Molenbeek: un collectif s'approprie un immeuble vide et s'attire les foudres du propriétaire

Le collectif de la Voix des Sans-Papiers a préparé une opération secrète. Dans son viseur : un bâtiment privé inoccupé de Molenbeek pouvant servir de logement pour nonante personnes. Le groupe est entré sans aucune résistance.

La commune ne s'oppose pas à l'occupation 

Les esprits se sont échauffés lors de l'arrivée du propriétaire du bâtiment. Celui-ci a parlé de "vol de bâtiment et d'état de non-droit", tentant d'évacuer lui-même le lieu. Depuis, la tension retombe. Les chants et la musique reprennent dans le groupe. 

Un centre de crise a été ouvert face au bâtiment pour entendre le collectif et ce propriétaire ne voulant entendre parler de réquisition. Françoise Schepmans, l'actuelle bourgmestre, est attendue sur place pour jouer les médiateurs. La police n'a pas encore dû intervenir.

Contacté par nos soins, l'échevin du logement de Molenbeek-Saint-Jean, l'Ecolo Karim Majoros précise : "Il y a bien un permis de travaux délivré il y a plusieurs années pour ce bâtiment. La commune de Molenbeek ne va pas s'opposer à cette réquisition puisque nous confirmons que le bâtiment est vide depuis plusieurs années. Le mot d'ordre donné à la police est que l'intervention ne se fasse pas de manière hostile. La police assurera le bon déroulement de l'occupation dans les conditions de sécurité adéquates."

Ni la commune ni le propriétaire n'avaient été contactés. Pour le groupe, il s’agit d’une réquisition "festive et citoyenne" pour garantir un toit à des personnes en demande de régularisation, dont des femmes avec leurs enfants.  La revendication est claire : le droit au logement s'applique à tous.

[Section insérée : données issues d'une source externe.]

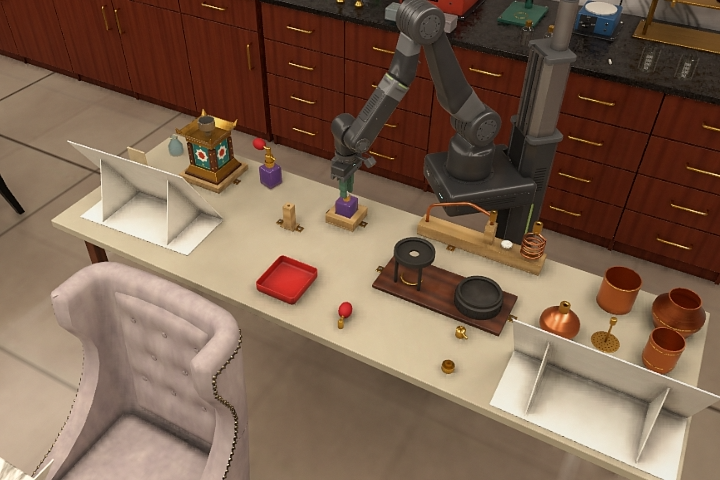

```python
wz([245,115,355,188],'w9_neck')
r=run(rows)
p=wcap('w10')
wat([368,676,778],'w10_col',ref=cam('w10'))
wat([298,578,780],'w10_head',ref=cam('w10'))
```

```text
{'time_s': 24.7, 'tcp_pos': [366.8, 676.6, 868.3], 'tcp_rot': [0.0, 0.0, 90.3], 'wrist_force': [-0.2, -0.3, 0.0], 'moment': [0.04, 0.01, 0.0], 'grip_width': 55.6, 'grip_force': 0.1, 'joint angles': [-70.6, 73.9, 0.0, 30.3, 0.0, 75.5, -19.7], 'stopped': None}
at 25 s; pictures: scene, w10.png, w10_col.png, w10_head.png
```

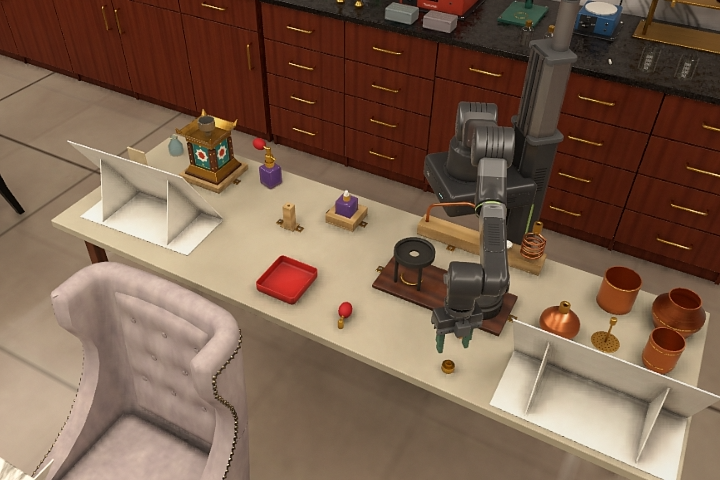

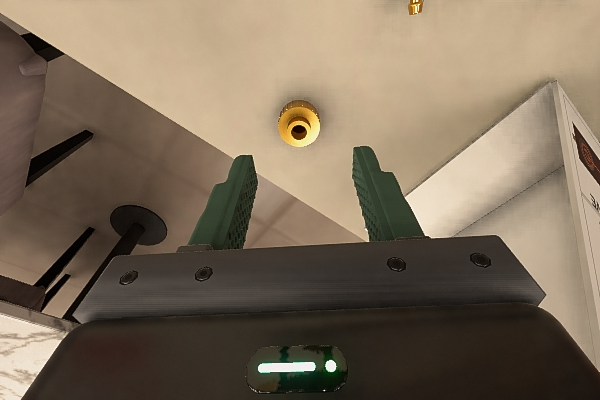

Il s'agit de la première occupation depuis la loi anti-squat qui rend pénalement répréhensible l'occupation d'un immeuble sans l'accord du propriétaire. Depuis celle-ci, les délais d'expulsions sont réduit à huit jours. Un squatteur encourt quinze jours à deux ans de prison et une amende pouvant monter jusqu'à 300 euros. 

Le groupe allait être délogé

Ces personnes en attente avaient pour obligation de quitter l'ancien internat de la commune de Forest qu'elles avaient l'autorisation d'occuper jusqu'au 1er novembre. En effet, une occupation temporaire avait été négociée avec la Fédération Wallonie-Bruxelles.

Modou, porte-parole de La Voix des Sans-Papiers, estime que cette nouvelle occupation est la seule solution: "L’article 21 de la constitution belge reconnaît le droit au logement! Pourtant,  nous n’avons aucune proposition de relogement des pouvoirs publics. Nous sommes donc obligés d'aller occuper un bâtiment vide et de faire appliquer nous-mêmes le droit au logement. Pour nous, il n’y a pas d’autres solutions pour éviter la rue et les températures hivernales que d’occuper des bâtiments vides".